"Of course not. But it will be, next time; that is, if you do not die of pneumonia after taking this drive with your coat wide open. Appreciation will grow on you. What do you think of that girl in gray, in the limousine? Pretty? I used to go to school with her, Michael; dancing school."

The Slavic brown eyes became humorous.

"Fact," Adriance met the incredulity. "And now she doesn't recognize me; and neither of us cares."

The uplifted hand of another traffic officer halted the long lines of vehicles. Three deep from the curb on either side, so that the street was solidly filled, automobiles, carriages, green and yellow busses and ornate delivery-cars stopped in a close, orderly mass. Adriance's truck was next to the sidewalk, in obedience to the rule for slow-moving vehicles. As his laughing voice answered Mike, his tone raised to carry across the roar of sound about them, a woman who had emerged from one of the shops stopped abruptly. Her glance quested along the rows, to rest upon Adriance with eager attention. A moment later, the man started at the sound of his own name, spoken beside him.

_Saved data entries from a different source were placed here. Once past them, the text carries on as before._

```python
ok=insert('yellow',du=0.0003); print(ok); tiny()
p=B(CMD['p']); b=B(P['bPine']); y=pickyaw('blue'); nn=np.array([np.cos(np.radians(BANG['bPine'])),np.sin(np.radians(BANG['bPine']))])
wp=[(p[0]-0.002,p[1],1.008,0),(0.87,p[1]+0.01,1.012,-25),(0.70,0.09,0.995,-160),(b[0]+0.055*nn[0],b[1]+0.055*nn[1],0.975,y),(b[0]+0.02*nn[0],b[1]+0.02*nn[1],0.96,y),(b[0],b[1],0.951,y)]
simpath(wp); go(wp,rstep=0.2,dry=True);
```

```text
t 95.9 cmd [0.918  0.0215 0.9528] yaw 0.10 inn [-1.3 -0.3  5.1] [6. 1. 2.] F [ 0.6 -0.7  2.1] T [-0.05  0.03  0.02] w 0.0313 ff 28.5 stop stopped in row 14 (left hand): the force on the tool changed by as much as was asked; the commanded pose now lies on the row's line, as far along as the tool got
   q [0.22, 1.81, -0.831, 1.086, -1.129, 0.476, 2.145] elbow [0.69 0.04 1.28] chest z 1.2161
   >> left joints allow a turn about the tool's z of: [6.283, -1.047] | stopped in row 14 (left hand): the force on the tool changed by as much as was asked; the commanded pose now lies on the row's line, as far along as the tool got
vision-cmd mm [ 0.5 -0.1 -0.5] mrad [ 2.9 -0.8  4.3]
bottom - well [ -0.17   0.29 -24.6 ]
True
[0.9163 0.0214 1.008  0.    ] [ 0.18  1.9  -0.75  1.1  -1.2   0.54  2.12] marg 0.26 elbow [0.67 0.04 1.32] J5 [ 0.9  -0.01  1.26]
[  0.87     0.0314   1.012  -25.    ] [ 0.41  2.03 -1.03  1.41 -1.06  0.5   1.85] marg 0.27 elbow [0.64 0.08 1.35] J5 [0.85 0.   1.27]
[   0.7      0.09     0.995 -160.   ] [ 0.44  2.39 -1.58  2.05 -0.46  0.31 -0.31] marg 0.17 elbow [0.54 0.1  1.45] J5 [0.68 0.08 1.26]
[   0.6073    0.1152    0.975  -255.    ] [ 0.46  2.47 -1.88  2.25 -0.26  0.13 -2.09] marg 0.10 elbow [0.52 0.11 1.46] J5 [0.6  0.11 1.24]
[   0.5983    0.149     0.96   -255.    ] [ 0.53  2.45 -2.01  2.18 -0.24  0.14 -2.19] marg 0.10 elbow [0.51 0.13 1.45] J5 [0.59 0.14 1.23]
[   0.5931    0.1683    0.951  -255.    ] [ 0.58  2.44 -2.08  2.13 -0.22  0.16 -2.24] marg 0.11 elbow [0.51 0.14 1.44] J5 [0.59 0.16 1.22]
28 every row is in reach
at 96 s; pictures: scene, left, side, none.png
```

"How do you do, Tony. And aren't you—rather out of place?"

Momentarily dumb, he looked down into the large, cool eyes of Lucille Masterson. She did not smile, but faced his regard with a composure that made his embarrassment a fault. Against the white fur of her stole was fastened a knot of pink-and-white sweet peas; beside them her face showed as softly tinted, and artificially posed, as the flowers. Beside the wheel of the huge truck, she appeared smaller and more fragile than Adriance remembered her. Without the slightest cause he felt himself a culprit surprised by her. He had all the sensations of a deserter confronted with the heartlessly abandoned.

"Aren't you going to speak to me?" she queried, when he remained voiceless. "I have missed you, Tony."

He hastily aroused himself.

"Of course! I mean—you are very kind. I—we have been out of town."

Feeling the utter idiocy into which he was stumbling, he checked himself. The current of traffic was flowing on once more, leaving his machine stranded against the curb; made fast, as it were, by the white-gloved hand Mrs. Masterson had laid upon the wheel.